Or how to use up your spinach and your kale before it goes bad.
Can it still be called Saag if it has kale in it too?
This was actually a pretty quick dish to put together, although it did involve using the food processor, which really means having to wash the food processor. The recipe makes approximately 4-6 servings and works well over rice.
2 tbs olive oil
2 tbs butter
2 medium onions, chopped
1 tbs garam masala
1 tbs tumeric
4 tsp minced garlic (probably 4-5 cloves fresh)
2 tsp ground coriander
2 tsp minced ginger root
approximately 1lb of green leafy combination of spinach and kale, lightly torn
1 15 oz can of chick peas
1/2 cup of water
1 cup of non fat yogurt
salt and pepper to taste
Saute the onions in the butter for appoximately five minutes. Add all spices and continue to cook for a few more minutes. Add the greens and cook until fully wilted. Put greens and onion mixture in the food processor along with oil, pulse until shredded well. (I think this took less than 10 seconds in mine which made having to wash it after that much worse, but it is the quickest way to get the right texture). Return to pan, add chick peas, water if necessary, and cook for about ten minutes. Stir in the yogurt just before serving.
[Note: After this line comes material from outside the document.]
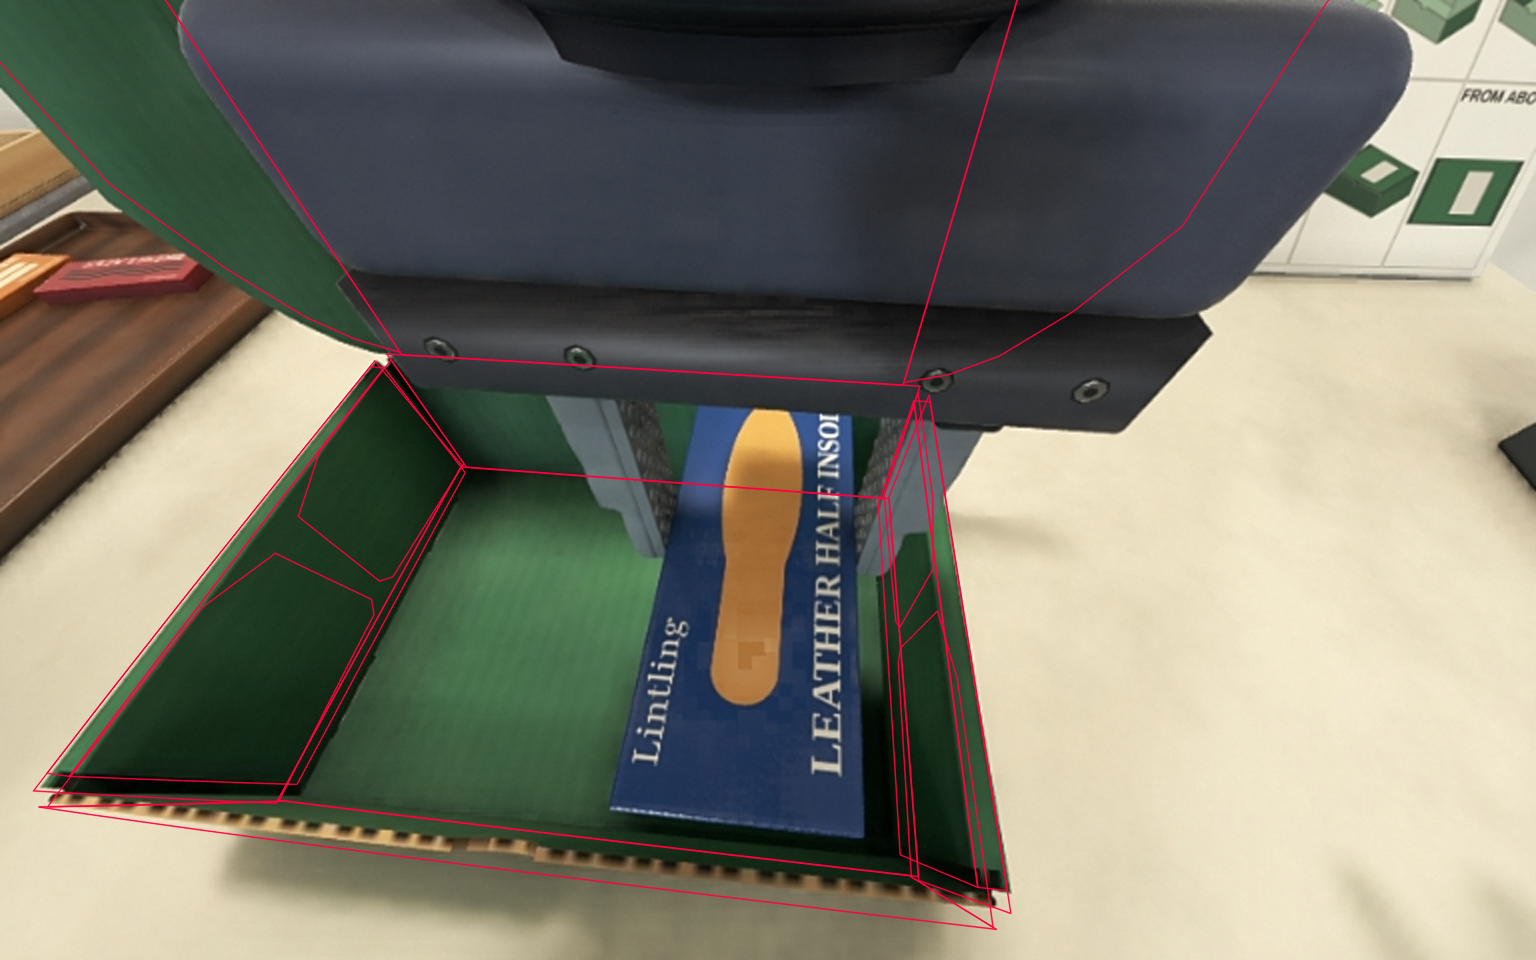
Next week I hear I'm getting Collard Greens and more Swiss Chard. We'll see what I come up with for that.
I'm beginning a new regular installment - Haiku Tuesday
When I was in college we used to leave notes that often took the form of haiku regarding cleaning one's dishes and other chores. I miss writing domestically minded haikus, so I thought I'd start a regular haiku section. If you would like to submit a haiku dealing with cooking, crafts, or general domesticity please email!
How many syllables Does Kohlrabi have, and please, How do you cook it?
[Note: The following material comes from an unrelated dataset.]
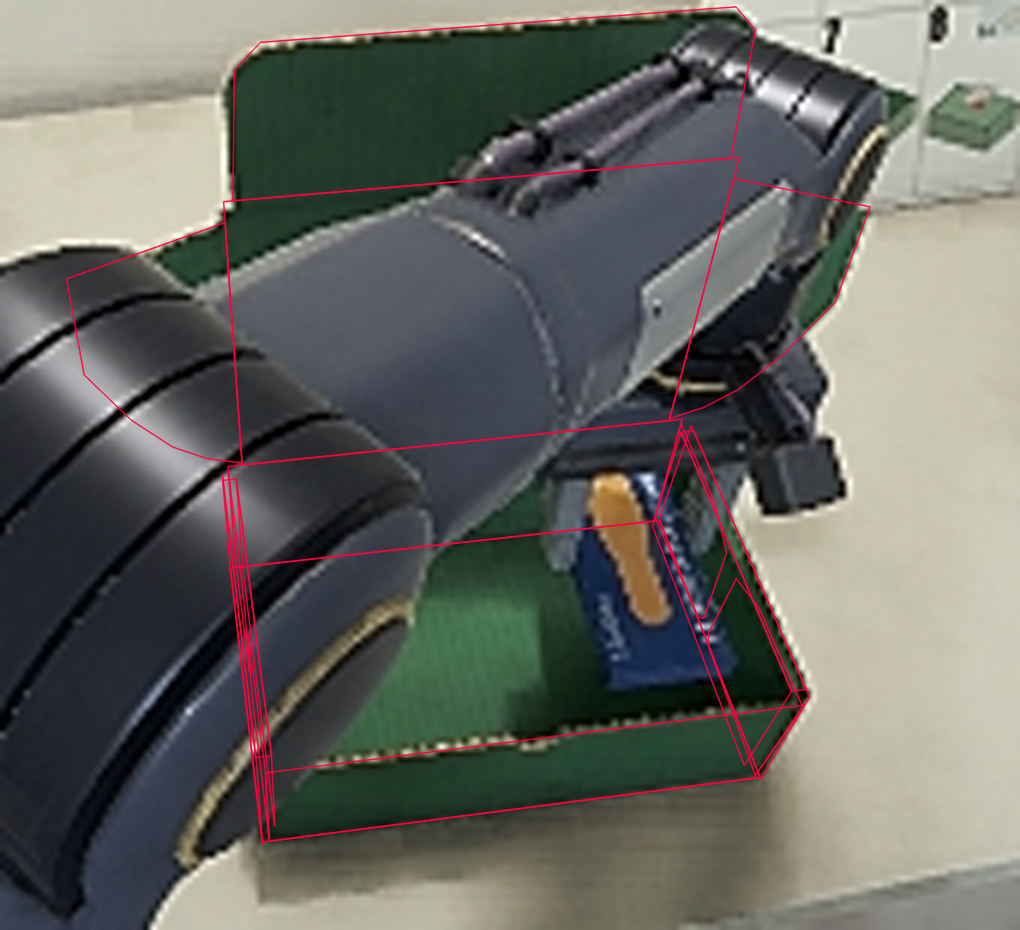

or Why You Should Never Bring Pie to a Picnic. My birthday was last week and to celebrate I had a picnic with a bunch of friends in the Sheep's Meadow in Central Park this past weekend. It was a beautiful day for a picnic, plenty of people were out enjoying the gorgeous weather, but not too many to make it overcrowded. There were several children celebrating birthday's in the same area, including three legged races and water balloon fight. All in all an ideal picnic day and I asked everyone to bring something while I brought pie.
You'd think I would have learned my lesson from the last attempt to bring pie somewhere. Despite having a plastic pie saver so that I don't repeat the mess I had last year when taking a pie on the subway to a Newsies sing along on the Upper West Side where I ended up with pie juice dripping out of the pie dish all over me, my scarf, and the subway car, it's still inevitably a disaster whenever I try to take pie out of the safety of my apartment. For the picnic I made two pies - Strawberry, Peaches and Cream pie and Three Berry Star Pie (Strawberry, Blackberry and Blueberry). I made both pies the night before thinking they'd have plenty of time to cool and be less liquidy the next morning. I tried making the crust dough in my food processor for the first time and as was my fear, when I wet to roll it out, the texture was off. I added eggs and milk and put the dough back in the fridge and was able to salvage the dough however so I thought things were looking up.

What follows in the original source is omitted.